What you need to know:

  • The concerned party states must deliver on their promises and move to implement the agreements they reach. Sadly, until that should occur, COP 27 is meaningless to many vulnerable Ugandans.

This November, focus across the globe was on Sharm El-Sheikh in Egypt where world leaders and varied climate actors gathered, at the 27th Conference of the Parties (COP-27) to deliberate on climate Change - a global threat to humanity. COP is the supreme decision making body under the United Nations Framework Convention on Climate Change (UNFCCC) to which Uganda is  party. Uganda has incorporated the convention along with the Kyoto Protocol and the Paris Agreement as part of its national laws under the National Climate Change Act, 2021. 

The conference comes at a time when the effects of climate change continue to proliferate worldwide with each passing day. Uganda is no exception. This year alone, we have experienced many climate disasters – flooding, mudslides, among others, and the costs have been dire. Climate change has presented particular harm, especially to the socio-economic wellbeing of poor and vulnerable persons.  At worst, many lives have been lost due to both direct impacts and indirect effects – from both climate disasters and secondary impacts for instance as experienced from drought-induced famine in Karomoja. Along with many other nations in the global south, Uganda is very vulnerable to impacts from climate change.   

At the top of the agenda at this year’s COP were topics on food and water security, financing to support mitigation and adaptation actions, and achieving a just transition to clean energy systems. All these subjects are squarely represented in the adverse position in which Uganda finds itself.  COP-27 presents a golden opportunity to give careful thought as a nation on our approaches to climate action, to assess the effectiveness of such approaches, and to evaluate the progress of the commitments made at the last COP-26 held in Glasgow –UK last year.

So, yet again the world gathered to discuss climate change. But after all the moving but too often empty speeches and commitments are made, the salient question is; what does COP-27 really mean for Ugandans?

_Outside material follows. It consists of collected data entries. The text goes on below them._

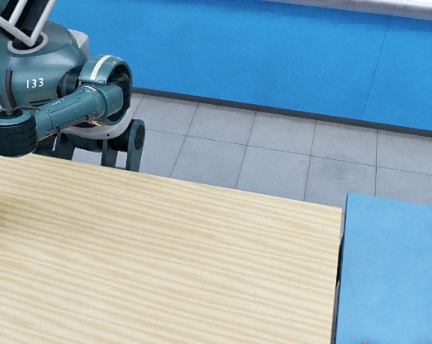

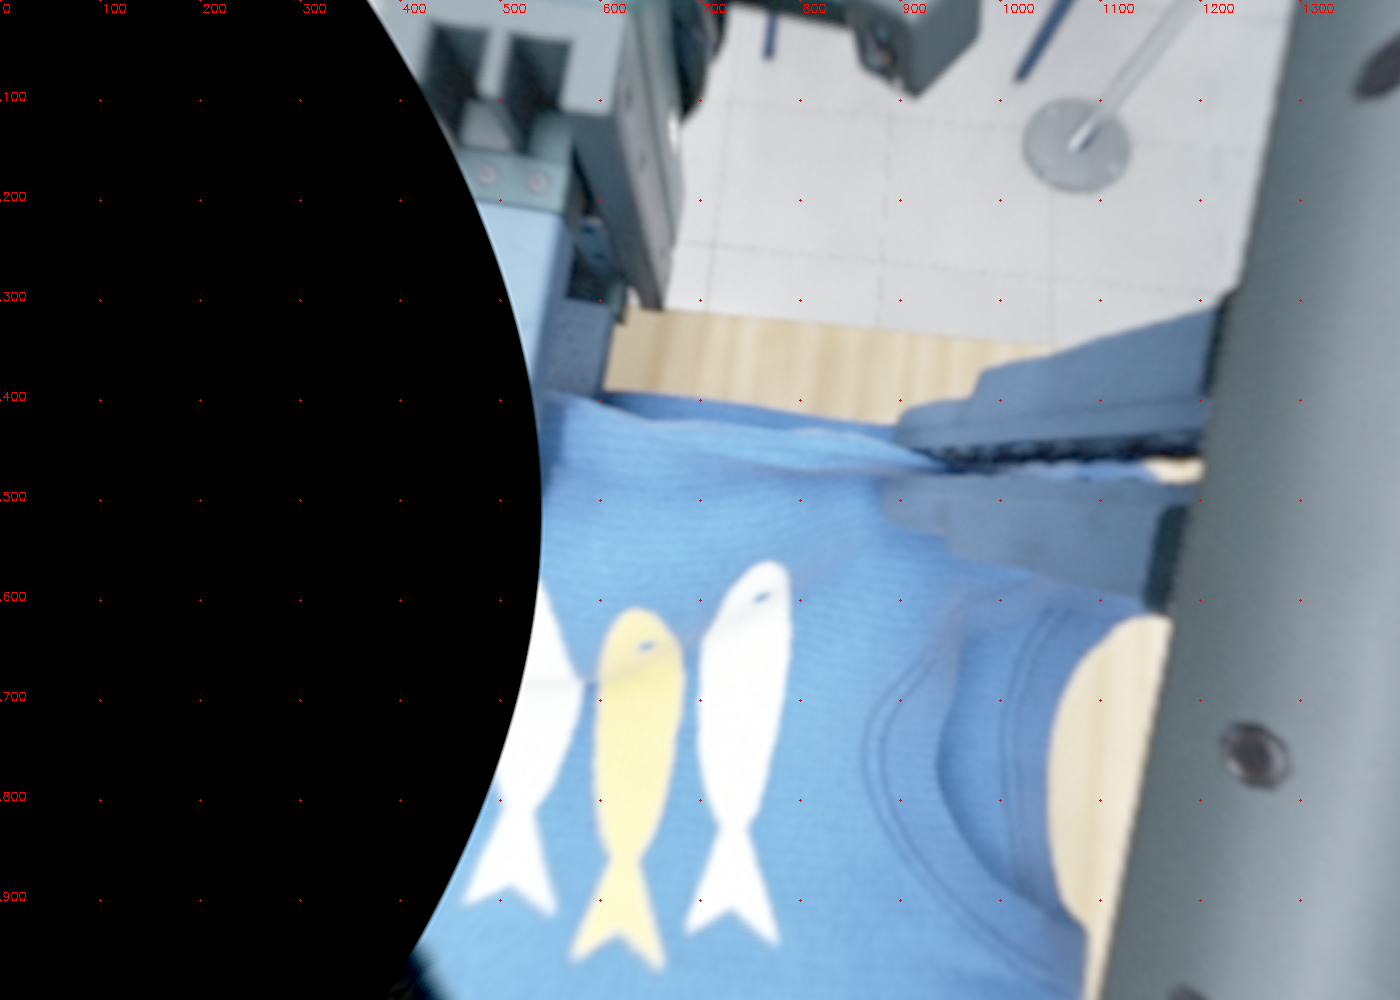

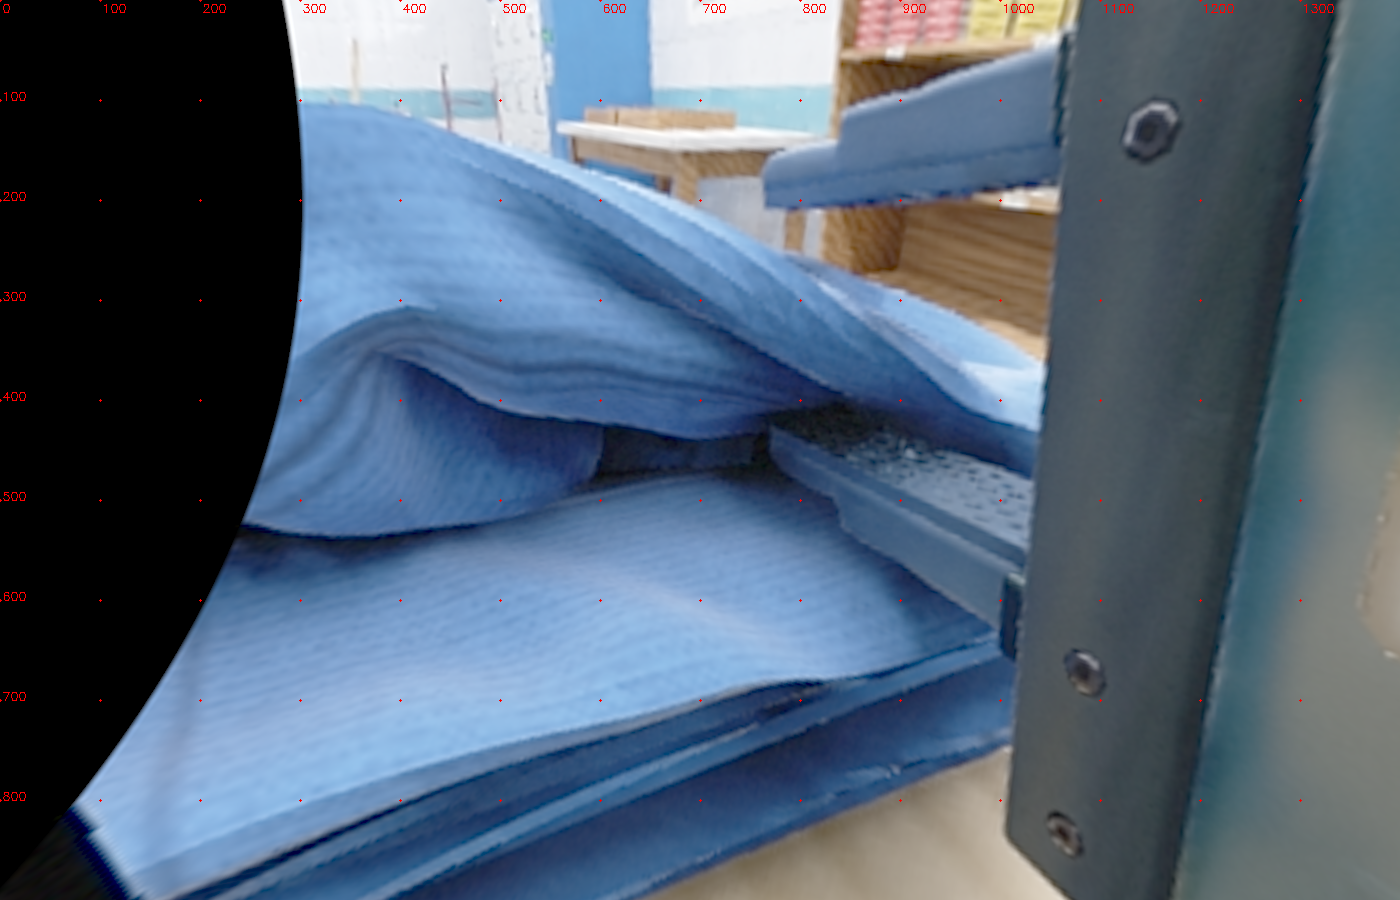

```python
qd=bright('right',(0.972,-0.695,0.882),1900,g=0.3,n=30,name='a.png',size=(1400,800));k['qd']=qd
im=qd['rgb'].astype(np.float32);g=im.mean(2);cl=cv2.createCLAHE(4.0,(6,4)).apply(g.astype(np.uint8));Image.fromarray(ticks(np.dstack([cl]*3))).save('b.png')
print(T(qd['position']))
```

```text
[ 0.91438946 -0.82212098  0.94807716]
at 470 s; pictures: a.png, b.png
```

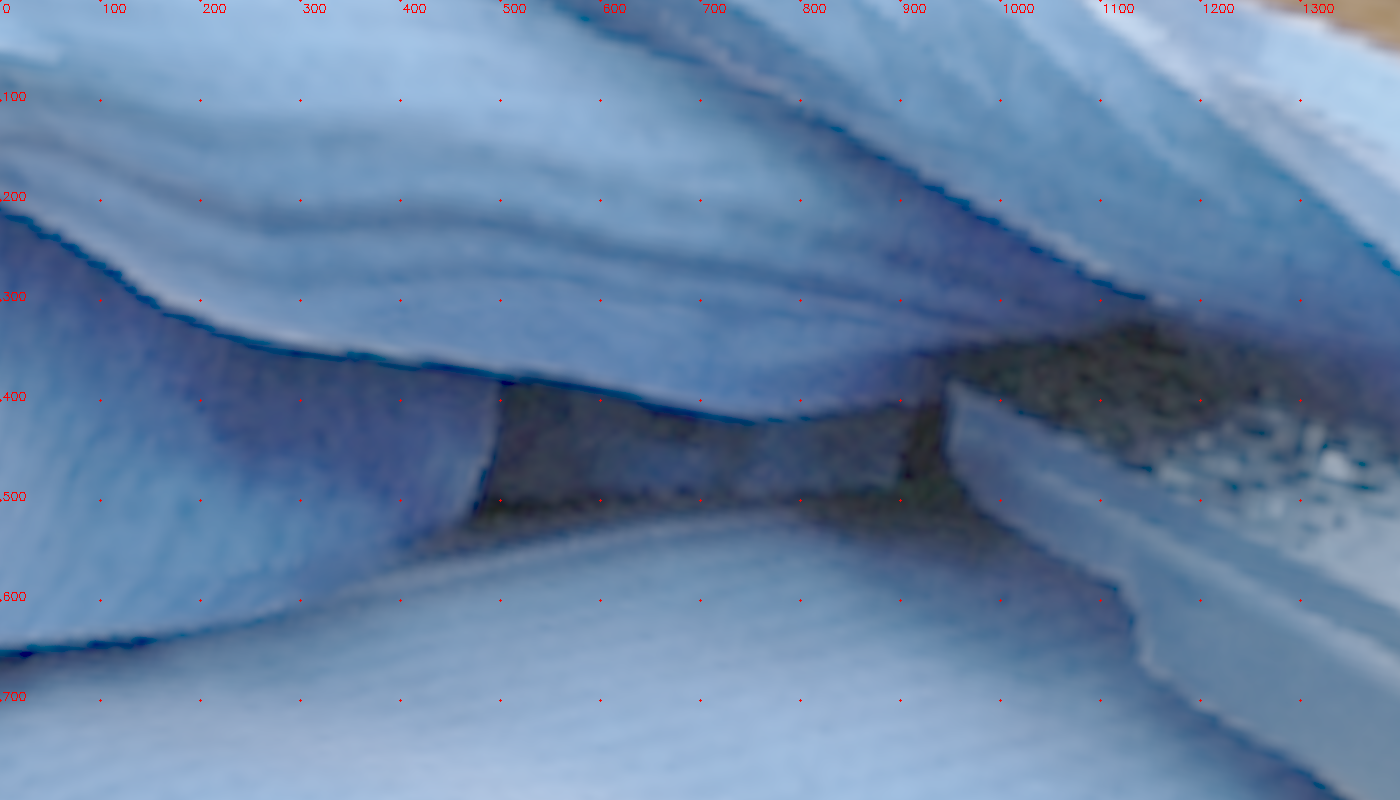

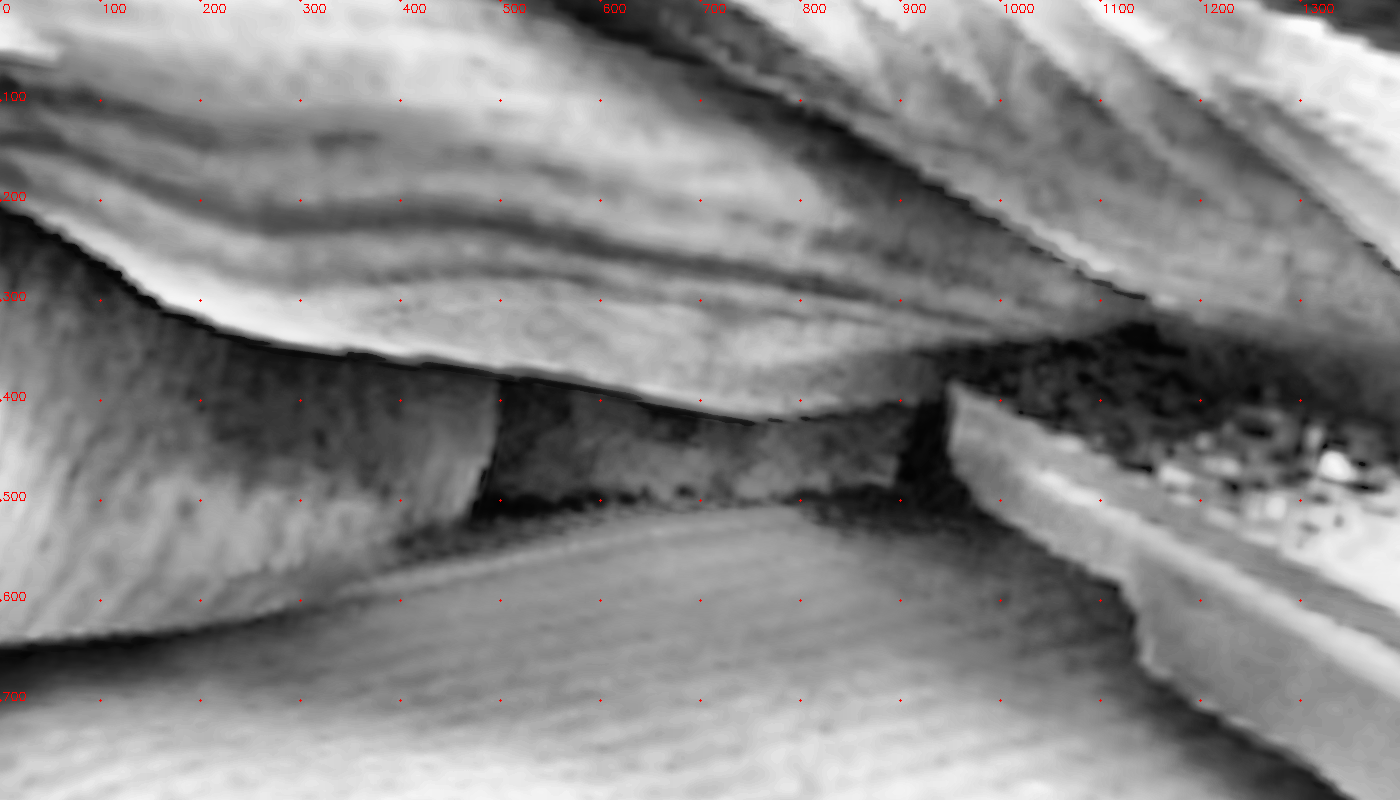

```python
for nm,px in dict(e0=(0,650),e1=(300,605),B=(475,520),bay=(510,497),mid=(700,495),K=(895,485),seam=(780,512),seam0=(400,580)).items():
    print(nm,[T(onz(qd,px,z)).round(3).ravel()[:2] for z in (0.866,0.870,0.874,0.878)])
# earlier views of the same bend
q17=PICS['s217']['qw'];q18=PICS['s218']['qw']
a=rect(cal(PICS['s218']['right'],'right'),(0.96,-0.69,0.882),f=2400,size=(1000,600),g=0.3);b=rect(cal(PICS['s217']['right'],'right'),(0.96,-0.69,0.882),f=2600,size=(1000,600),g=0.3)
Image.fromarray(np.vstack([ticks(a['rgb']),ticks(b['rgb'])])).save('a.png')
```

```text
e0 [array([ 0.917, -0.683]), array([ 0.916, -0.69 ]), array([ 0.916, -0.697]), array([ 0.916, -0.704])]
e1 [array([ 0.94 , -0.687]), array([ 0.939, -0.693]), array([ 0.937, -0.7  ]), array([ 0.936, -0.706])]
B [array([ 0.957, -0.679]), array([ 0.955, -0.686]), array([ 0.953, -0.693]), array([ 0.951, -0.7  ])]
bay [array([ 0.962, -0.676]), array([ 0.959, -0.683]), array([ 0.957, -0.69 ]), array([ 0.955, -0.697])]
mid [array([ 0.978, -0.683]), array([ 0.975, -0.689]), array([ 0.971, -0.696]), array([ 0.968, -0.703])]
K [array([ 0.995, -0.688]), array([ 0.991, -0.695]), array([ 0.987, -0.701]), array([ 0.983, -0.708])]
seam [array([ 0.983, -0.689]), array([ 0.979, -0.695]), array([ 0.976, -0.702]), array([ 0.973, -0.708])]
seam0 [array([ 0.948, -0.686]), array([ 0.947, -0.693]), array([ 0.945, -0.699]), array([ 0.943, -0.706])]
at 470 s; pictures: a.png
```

Particularly for instance, what will COP resolutions really mean to a farmer in Bugwagi in Sironko district whose crops were destroyed by the heavy off-season rains or to a hunger-stricken family in Karamoja - who to date may not have the slightest idea of what climate change is, though they continuously suffer its consequences. 

Whilst the well paid, insured, and pensioned principal duty bearers in climate action, fly back to their elegant homes and air-conditioned offices after COP, ordinary Ugandans continue to pay the heavy price of inaction in response climate change. Stories of people helplessly dying in Karomoja due to famine were such a shocking revelation of inadequacies of responses to climate change, and demonstrate the insignificance of COP if the vulnerable who suffer from climate change never taste of its fruits year after year.  These stories are the same across the nation. There are stories of many people who go hungry, because agriculture in Uganda – on which so many people rely for their sustenance and livelihood - has been negatively impacted, and resultantly Uganda’s food security is equally affected. 

The ugly and candid reality is that the poor in mostly rural and urban area – who may have no idea that leaders are meeting in Egypt are the most affected by climate change. To them with or without COP-27, life goes on, albeit with increasing difficulty each passing day. If we acknowledge that these are not merely effects but human rights issues, this will – and should - change our perspective toward climate change. 

The right to adequate living which encompasses rights to adequate food, adequate housing and the right to social protection are now being continuously jeopardized. From this perspective, COP must facilitate immediate action to ensure realization, protection and fulfillment of the rights of vulnerable and affected people.   

For COP-27 to be meaningful, all the deliberations thereat must translate into action to provide needed help to those affected by the changes debated at COP.

The concerned party states must deliver on their promises and move to implement the agreements they reach. Sadly, until that should occur, COP 27 is meaningless to many vulnerable Ugandans.